NeutralA stock rated as "Neutral" is expected to perform in line with the overall market or a specific benchmark. This rating indicates that the stock is neither particularly attractive nor unattractive for investment. Investors may consider holding onto the stock, as it is not expected to either significantly outperform or underperform the market.
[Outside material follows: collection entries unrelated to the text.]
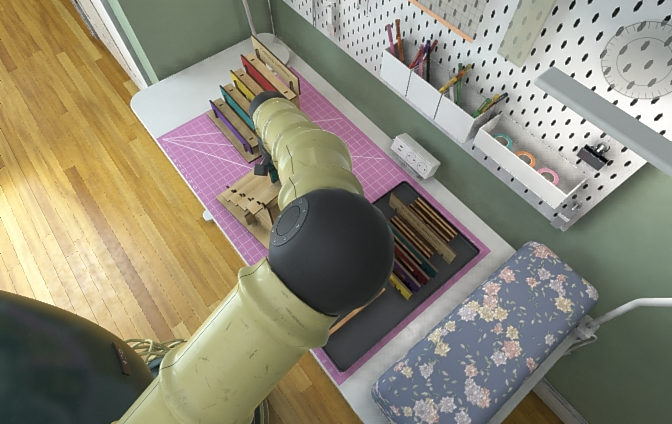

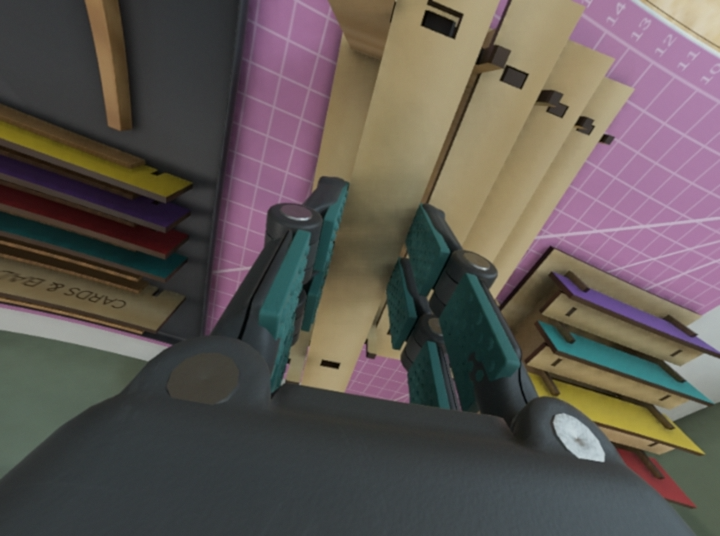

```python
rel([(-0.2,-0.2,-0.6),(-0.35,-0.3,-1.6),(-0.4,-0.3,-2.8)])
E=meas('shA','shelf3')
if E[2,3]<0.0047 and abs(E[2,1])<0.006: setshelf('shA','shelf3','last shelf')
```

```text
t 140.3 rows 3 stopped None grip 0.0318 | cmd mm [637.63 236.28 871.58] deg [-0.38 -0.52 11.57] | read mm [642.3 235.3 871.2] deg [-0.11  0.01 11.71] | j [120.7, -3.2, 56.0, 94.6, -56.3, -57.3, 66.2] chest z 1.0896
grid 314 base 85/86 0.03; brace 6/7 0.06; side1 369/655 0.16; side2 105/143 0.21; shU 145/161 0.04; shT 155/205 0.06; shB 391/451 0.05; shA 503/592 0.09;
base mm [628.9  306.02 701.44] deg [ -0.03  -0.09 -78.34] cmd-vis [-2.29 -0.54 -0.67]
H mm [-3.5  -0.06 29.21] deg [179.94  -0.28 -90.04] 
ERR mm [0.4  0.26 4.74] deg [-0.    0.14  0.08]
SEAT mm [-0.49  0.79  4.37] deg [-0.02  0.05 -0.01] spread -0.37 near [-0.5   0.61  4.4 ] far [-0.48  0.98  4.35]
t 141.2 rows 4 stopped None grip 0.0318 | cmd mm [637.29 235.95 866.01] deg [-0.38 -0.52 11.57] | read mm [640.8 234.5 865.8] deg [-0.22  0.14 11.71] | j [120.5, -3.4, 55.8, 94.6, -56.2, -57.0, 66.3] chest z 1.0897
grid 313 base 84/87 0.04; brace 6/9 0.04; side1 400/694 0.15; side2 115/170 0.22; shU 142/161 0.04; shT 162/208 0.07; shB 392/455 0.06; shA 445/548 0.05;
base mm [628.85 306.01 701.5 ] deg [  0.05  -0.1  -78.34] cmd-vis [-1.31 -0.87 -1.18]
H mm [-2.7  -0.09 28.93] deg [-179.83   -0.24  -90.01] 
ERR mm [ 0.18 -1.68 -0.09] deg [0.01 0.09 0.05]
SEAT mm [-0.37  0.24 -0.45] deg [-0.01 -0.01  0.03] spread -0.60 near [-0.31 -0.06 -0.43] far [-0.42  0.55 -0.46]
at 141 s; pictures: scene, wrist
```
UnderperformA stock rated as "Underperform" is expected to perform worse than the overall market or a specific benchmark over the near-to-medium term. This rating suggests that the stock may deliver lower returns compared to the average returns of other stocks in the same sector or market index. Investors might consider selling the stock or avoiding it as an investment.

Disclaimer

This AI Analyst Stock Report is automatically generated by our AI systems using advanced algorithms and publicly available financial, technical, and market data. While the information provided aims to be accurate and insightful, it is intended for informational purposes only and should not be considered financial advice. Any content created by an AI (Artificial Intelligence) system may contain inaccuracies and/or contain errors. Investing in stocks carries inherent risks, and past performance is not indicative of future results. This report does not account for your personal financial circumstances, objectives, or risk tolerance. Always conduct your own research or consult with a qualified financial advisor before making investment decisions. The analysis and recommendations provided are based on historical and current data and may not fully reflect future market conditions or unexpected developments. Neither the creators of this report nor its affiliated entities guarantee the accuracy, completeness, or reliability of the information presented. Use this report at your own discretion and risk.